The evangelical bubble cannot be sustained (part 1)

The evangelical bubble cannot be sustained (part 1) May 31, 2012

The following unrelated items are not unrelated:

1. Latebloomer, who writes at Past Tense, Present Progressive, tells a familiar story about being an inquisitive kid in the insular world of American fundamentalist Christianity:

I was in the middle of writing a homeschool high school essay called “Why I Believe What I Believe,” and one of my points was that the Bible was inspired. I wrote down something like this: “Written over ____ years by ___ authors in different countries and in several languages, the Bible amazingly has no contradictions.” Then, I grabbed our family encyclopedia to check exactly how many years and how many authors. True horror suddenly gripped me as I saw words on the page like “disputed author,” “written in the second century,” and “not settled until the fourth century …” My vision blurred; I slammed the encyclopedia shut.  Eventually, I calmed down enough to continue writing, having mentally explained away the data as yet one more humanistic attack on God’s obvious truth. But I never managed to feel really confident in my finished essay.

2. Ed Cyzewski highlights a little-discussed, but very real gap between seminary-educated clergy and the laypeople in their congregations. In seminary, he writes:

Instead of finding all of the answers, seminary revealed all of the dirty little secrets that pastors aren’t allowed to talk about because they’d lose their jobs if they brought any of it up with their congregations.

I confronted controversial topics like biblical authority, inerrancy, the problem of evil, the character of God, how salvation works, the historic views of hell, women in ministry, where we got the Bible from, and the list goes on. …

3. Peggy Fletcher Stack of the Salt Lake Tribune reports how “Mormons confront ‘epidemic’ of online misinformation“:

A Mormon student surfs the Internet for a school assignment and discovers that Mormon founder Joseph Smith had multiple wives, even marrying a 14-year-old.

A returned Mormon missionary, preparing a Sunday school lesson, comes across a website alleging that the Book of Mormon was plagiarized from a novel.

Surprised by what they find so easily online, more and more Mormons are encountering crises of faith.

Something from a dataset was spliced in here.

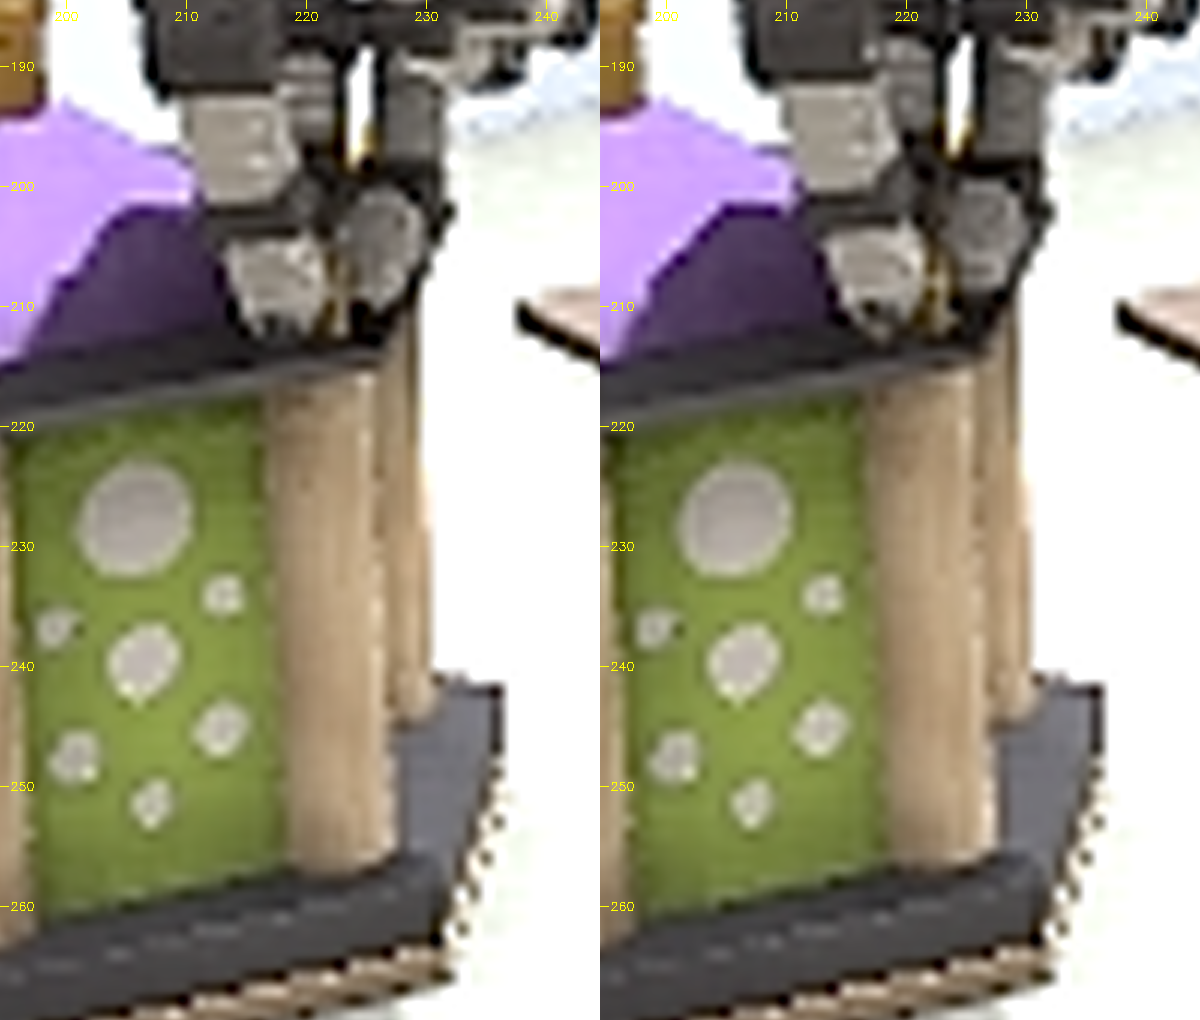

Some even leave the fold and, feeling betrayed, join the ranks of Mormon opponents.

It’s a growing problem, acknowledges Marlin Jensen, the outgoing historian for the Church of Jesus Christ of Latter-day Saints, and it’s one Mormon leaders are working to confront.

… For those who discover unwelcome information about the church’s history online, [LDS scholar Richard] Bushman said, “the whole picture changes in a flash.” The best way to prevent this from happening, Bushman said, is to give Mormons “the whole story from the beginning.”

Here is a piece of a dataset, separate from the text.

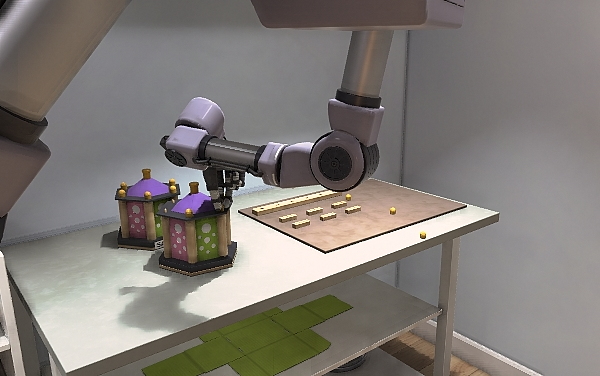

“If the disruptive facts are worked into the history Latter-day Saints learn as they grow up, they won’t be turned upside down when they come across something negative.”

4. J.R. Daniel Kirk writes about the “irreducible theological diversity” of the four New Testament Gospels. To pastors, he says:

If you don’t give your people a category for this kind of diverse Bible being the word of God, then you will create a false sense of connection between a supposedly uniform, univocal Bible and the Christian faith as such. So what happens when they go off to college and take a Bible class at State University? What happens when they get bored one Saturday and map out (or try, anyway) the last week of Jesus’ life in each of the four Gospels?

Uh oh.

That’s when they discover that the Bible isn’t what you led them to believe. And if that imagined Bible is necessary for believing what God has to say about Jesus and the Christian faith in general, then the latter are apt to crumble as well.

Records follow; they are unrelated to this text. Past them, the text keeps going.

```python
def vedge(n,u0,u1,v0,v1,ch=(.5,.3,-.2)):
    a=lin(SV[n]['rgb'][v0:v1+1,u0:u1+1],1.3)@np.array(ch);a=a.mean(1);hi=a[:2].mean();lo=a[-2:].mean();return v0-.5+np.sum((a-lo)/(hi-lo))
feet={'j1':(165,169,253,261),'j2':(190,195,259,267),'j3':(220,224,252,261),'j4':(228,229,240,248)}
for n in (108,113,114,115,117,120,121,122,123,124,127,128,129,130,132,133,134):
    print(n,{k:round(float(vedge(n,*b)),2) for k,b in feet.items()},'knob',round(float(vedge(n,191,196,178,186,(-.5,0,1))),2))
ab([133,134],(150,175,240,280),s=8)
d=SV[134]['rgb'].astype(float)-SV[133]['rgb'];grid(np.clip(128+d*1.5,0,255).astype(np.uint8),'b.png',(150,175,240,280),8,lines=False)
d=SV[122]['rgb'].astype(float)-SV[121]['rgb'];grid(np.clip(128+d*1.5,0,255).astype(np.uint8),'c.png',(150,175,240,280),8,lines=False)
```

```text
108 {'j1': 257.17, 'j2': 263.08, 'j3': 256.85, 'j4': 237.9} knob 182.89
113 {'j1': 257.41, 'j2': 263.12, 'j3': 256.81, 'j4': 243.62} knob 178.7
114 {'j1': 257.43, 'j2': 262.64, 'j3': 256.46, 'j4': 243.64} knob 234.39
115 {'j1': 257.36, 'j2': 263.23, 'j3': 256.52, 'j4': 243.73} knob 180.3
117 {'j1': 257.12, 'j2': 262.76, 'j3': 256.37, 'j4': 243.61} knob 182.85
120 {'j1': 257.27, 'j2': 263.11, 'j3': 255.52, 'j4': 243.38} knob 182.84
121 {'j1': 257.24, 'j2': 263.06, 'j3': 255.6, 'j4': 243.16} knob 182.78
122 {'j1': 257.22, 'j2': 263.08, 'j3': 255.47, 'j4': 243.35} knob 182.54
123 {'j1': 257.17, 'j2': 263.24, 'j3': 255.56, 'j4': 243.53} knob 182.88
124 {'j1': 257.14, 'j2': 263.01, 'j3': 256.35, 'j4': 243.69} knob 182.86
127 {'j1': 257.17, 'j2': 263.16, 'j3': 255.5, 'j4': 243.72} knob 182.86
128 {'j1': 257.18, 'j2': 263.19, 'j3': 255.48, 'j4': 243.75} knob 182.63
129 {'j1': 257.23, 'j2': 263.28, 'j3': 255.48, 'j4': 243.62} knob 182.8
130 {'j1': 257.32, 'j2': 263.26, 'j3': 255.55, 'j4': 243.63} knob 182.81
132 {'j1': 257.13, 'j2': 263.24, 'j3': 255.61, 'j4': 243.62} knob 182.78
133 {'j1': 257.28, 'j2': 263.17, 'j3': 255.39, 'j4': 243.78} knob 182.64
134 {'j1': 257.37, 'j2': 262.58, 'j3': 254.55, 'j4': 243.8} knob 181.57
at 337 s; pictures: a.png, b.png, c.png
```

5. Thousands traveled to Maiden, N.C., on Sunday to protest preacher who called for concentration camps:

Thousands of people traveled Sunday to the Catawba County Justice Center for a chance to share their feelings about the controversial comments of Charles Worley. During a May sermon, the Maiden pastor told his congregation he advocated confining gay people inside an electrified fence.

… People traveled to the protest from many North Carolina cities, including Asheville, Gastonia and Greensboro. The protest also drew travelers from across state lines.